À ces trois premiers champs de vocabulaires s’en ajoutent trois autres, de nature sensiblement différente, et liés au domaine de l’identité dans ses deux dimensions : l’identité nationale (notation : D) avec des mots relatifs à la communauté nationale comme nous, Tchadiens, république, capitale, drapeau, hymne national, et l’identité continentale (notation : E) avec des mots comme « Afrique, continent, Panafricain, Négro, Royaume africain ».

Il nous a semblé utile de créer un volet complémentaire concernant l’identité et relatif à sa dimension locale (notation : G), avec des mots comme « village, tribu, racine, origine », car cette dimension s'est imposée pendant l'analyse.

D’autre part, il nous semblait indispensable d’ajouter au vocabulaire proprement politique un certain nombre de mots faisant référence au domaine des pratiques politiques contribuant à la démocratie (notation : H), avec les mots comme « syndicat, opposer, débat, dialogue, point de vue », ainsi que les termes dont la signification est opposée à la notion de démocratie (notation : I), avec des mots tels que « dictature, injuste, corruption, guerre, rébellion, lion, héro, colonie, violence ».
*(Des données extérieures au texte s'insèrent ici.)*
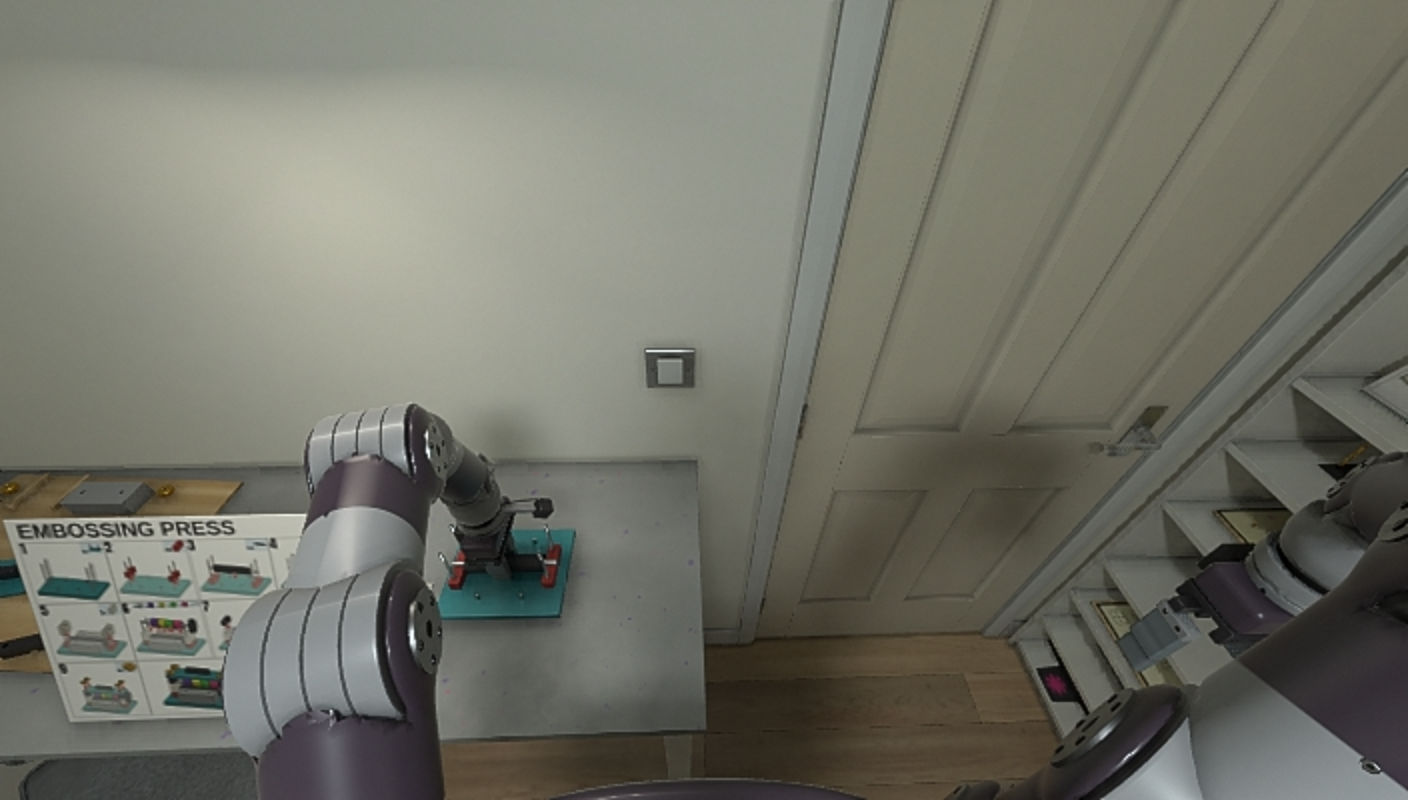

Le dernier volet concerne l’aspect social (notation : J), qui est indirectement lié à la vie politique, afin de mesurer l’intérêt des élèves pour ce qui se passe autour d’eux, avec des mots comme « argent, moto, réussite, progrès, bourgeoisie, classe sociale, compromis, salaire ».

Dans notre analyse des résultats, nous devrons prendre en compte le rôle déterminant des facteurs sociologiques tels que l'âge et le sexe. Quant au facteur lié au milieu familial, nous ne voyons pas la nécessité d’en mesurer l’impact, car la nature de la vie familiale dans une grande partie de la société tchadienne impose une distance entre adultes et enfants à la maison ainsi qu’entre les hommes et les femmes, ce qui explique l'absence de certaines pratiques telles que le dialogue ou l’échange d’idées. Cette catégorisation familiale réduit les possibilités d’impact des valeurs ou des opinions.

Nous avons séparé les mots trop proches comme « ministre et gouvernement », « armée et guerre ». Nous avons mélangé adjectifs et substantifs et avons glissé tout au long de la liste des mots pouvant être perçus comme moins directement politiques par les enfants, tels que « obéissance,

devoir, liberté ». Il s’agissait d’aérer l’ensemble, de « dépolitiser » en apparence l’opération et d’éviter une automaticité des réponses chez l’enfant.

Pour éviter les chances d’incompréhension du stimulus de réponse, nous avons simplement demandé aux enfants de cocher s’ils connaissaient, aimaient, n’aimaient pas les mots que nous leur soumettions ou choisissaient de ne pas répondre (champ libre).

Pour chaque mot, les propositions de réponses se présentent donc ainsi :

Assemblée nationale Je n’aime pas J’aime Je ne connais pas

Nous retenons ces quatre réponses pour couvrir deux dimensions essentielles de l’acquisition du vocabulaire que sont la compréhension, la valorisation ou l’ignorance, sans préjuger de leur ordre d’apparition ni de leur rôle respectif. Notre objectif est d’essayer de trouver les dimensions de l’univers politique des élèves dans le domaine du pouvoir, les modalités de développement de leurs connaissances et la valorisation des symboles politiques en fonction de facteurs tels que l’âge et le sexe. Par ailleurs, nous nous situons d’emblée au niveau de l’affectif afin de pouvoir étudier ensuite la signification sur le plan intellectuel de telle représentation ou du regroupement de tel et tel mot.